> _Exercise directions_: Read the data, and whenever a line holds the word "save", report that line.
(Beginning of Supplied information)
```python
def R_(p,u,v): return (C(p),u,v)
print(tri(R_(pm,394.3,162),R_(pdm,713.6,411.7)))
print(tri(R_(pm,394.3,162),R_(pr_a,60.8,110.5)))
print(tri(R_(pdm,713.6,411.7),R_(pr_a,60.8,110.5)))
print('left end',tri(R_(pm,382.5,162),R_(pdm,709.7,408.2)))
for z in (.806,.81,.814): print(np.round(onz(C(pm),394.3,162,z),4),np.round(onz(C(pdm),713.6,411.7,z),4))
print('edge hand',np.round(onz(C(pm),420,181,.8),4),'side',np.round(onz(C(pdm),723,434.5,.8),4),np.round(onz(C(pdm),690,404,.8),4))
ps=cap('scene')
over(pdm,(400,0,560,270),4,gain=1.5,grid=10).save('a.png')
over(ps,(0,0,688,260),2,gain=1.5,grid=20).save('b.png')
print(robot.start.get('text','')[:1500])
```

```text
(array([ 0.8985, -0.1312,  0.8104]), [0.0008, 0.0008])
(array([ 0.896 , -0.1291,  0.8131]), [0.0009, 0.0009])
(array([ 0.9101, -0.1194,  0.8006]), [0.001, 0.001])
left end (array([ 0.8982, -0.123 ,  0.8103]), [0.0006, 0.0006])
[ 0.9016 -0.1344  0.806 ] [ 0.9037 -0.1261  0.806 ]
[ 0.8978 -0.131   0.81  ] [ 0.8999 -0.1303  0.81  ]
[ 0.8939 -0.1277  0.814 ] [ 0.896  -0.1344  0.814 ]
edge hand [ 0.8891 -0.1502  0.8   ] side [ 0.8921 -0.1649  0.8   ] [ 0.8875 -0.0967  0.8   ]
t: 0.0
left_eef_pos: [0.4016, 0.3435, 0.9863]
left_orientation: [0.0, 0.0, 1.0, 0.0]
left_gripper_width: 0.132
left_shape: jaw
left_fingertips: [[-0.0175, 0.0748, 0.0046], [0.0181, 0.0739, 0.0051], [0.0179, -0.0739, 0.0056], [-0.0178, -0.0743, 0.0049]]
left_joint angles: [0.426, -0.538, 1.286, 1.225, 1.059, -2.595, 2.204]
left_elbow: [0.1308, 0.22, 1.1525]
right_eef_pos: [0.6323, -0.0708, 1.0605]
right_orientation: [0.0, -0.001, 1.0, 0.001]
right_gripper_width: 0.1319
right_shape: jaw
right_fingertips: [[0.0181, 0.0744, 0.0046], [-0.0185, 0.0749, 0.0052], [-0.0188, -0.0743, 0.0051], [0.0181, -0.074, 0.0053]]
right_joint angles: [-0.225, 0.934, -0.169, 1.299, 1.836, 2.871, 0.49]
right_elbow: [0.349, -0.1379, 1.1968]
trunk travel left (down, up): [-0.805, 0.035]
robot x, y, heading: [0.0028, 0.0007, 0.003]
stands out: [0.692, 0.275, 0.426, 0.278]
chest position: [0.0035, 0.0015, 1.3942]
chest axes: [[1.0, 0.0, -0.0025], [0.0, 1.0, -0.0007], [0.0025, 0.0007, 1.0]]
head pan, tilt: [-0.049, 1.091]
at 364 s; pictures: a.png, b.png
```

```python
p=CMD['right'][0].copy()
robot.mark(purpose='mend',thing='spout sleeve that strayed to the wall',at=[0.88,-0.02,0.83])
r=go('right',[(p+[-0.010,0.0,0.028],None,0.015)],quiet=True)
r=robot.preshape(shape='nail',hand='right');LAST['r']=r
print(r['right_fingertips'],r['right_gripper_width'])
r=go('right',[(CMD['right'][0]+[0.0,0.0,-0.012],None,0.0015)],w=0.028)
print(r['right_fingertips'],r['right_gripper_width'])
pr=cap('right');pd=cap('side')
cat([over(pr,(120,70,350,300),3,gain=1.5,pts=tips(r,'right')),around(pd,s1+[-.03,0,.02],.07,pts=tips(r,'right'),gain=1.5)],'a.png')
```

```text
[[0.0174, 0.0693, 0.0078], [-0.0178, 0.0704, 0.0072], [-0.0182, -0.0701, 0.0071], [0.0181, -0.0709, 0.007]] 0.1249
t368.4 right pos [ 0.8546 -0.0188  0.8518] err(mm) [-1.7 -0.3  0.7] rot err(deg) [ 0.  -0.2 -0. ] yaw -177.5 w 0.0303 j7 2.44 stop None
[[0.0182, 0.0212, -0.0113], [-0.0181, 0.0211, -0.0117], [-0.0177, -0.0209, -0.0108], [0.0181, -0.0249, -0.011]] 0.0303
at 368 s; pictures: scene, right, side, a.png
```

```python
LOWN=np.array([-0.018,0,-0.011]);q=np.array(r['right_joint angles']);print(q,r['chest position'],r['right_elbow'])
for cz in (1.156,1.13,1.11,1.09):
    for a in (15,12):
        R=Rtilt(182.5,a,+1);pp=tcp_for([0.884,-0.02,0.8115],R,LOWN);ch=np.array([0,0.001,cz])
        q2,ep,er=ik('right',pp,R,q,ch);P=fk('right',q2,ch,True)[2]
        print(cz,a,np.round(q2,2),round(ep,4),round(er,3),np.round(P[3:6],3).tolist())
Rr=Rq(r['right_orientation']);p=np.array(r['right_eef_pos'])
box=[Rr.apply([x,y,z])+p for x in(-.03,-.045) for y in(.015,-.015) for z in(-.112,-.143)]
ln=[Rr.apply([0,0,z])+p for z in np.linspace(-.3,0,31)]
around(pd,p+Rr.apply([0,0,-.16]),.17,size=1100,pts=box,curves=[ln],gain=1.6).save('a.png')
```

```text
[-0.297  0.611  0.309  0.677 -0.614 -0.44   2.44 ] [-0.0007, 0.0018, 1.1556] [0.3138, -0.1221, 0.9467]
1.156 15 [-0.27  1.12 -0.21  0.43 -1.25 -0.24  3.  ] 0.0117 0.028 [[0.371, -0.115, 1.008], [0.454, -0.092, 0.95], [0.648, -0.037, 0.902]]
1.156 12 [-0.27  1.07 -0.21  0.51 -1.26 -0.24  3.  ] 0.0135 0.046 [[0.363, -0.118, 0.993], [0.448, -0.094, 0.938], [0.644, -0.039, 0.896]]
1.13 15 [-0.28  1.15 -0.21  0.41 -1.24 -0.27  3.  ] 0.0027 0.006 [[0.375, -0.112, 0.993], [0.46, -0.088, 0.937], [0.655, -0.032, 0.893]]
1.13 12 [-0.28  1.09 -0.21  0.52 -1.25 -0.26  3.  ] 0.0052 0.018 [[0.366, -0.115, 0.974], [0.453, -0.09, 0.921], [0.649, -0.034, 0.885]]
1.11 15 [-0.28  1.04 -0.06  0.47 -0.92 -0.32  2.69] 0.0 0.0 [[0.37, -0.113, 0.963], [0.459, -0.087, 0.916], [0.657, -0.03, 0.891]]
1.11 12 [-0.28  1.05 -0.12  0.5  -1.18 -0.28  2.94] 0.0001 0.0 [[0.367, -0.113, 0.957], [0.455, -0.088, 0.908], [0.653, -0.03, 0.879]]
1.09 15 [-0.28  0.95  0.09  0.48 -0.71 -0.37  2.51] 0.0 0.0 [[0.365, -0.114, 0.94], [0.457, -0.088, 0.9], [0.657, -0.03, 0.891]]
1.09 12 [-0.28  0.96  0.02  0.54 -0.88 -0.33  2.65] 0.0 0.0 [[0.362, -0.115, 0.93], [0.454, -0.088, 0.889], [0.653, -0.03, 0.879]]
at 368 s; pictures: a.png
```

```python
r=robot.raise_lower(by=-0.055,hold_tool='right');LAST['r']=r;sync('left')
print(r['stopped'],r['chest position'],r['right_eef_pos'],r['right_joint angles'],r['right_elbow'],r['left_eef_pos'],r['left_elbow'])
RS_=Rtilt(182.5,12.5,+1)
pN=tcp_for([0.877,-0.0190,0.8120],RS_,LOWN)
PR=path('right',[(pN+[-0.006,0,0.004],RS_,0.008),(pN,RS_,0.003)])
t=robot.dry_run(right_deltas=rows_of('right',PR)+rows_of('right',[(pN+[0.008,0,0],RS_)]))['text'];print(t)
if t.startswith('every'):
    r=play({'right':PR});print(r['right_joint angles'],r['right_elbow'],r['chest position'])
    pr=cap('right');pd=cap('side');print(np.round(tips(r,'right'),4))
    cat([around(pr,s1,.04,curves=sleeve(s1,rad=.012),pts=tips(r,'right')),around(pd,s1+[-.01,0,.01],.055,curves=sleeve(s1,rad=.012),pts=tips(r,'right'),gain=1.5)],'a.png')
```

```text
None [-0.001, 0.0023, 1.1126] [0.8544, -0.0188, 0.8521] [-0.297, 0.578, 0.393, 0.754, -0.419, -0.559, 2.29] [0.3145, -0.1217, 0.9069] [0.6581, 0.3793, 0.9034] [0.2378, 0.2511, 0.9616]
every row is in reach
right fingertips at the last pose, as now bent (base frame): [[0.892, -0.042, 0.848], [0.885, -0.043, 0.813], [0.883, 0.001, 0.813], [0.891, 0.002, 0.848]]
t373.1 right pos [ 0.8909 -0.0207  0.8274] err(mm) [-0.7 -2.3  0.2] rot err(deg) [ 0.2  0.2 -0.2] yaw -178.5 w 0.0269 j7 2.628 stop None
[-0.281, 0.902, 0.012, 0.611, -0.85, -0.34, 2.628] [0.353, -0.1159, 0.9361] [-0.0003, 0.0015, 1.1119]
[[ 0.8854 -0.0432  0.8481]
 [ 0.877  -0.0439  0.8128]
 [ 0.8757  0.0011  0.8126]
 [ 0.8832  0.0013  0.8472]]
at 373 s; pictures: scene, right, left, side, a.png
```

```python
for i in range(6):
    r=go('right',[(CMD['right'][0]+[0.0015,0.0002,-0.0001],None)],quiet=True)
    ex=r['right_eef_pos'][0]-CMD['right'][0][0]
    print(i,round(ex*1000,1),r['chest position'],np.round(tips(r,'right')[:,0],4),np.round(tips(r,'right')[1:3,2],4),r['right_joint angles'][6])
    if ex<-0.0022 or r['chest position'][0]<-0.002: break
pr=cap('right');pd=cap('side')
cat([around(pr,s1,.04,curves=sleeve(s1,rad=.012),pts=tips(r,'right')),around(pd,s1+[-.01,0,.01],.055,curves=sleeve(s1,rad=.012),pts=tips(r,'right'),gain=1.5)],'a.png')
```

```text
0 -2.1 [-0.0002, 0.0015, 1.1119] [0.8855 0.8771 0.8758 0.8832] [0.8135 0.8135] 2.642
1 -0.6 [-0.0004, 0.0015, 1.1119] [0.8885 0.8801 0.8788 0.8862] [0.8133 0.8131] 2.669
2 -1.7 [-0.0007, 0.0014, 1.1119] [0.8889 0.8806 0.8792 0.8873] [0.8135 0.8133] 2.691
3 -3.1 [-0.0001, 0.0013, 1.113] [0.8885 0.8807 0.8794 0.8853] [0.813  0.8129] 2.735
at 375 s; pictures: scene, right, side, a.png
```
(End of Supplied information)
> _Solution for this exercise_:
over(pdm,(400,0,560,270),4,gain=1.5,grid=10).save('a.png')
over(ps,(0,0,688,260),2,gain=1.5,grid=20).save('b.png')
around(pd,p+Rr.apply([0,0,-.16]),.17,size=1100,pts=box,curves=[ln],gain=1.6).save('a.png')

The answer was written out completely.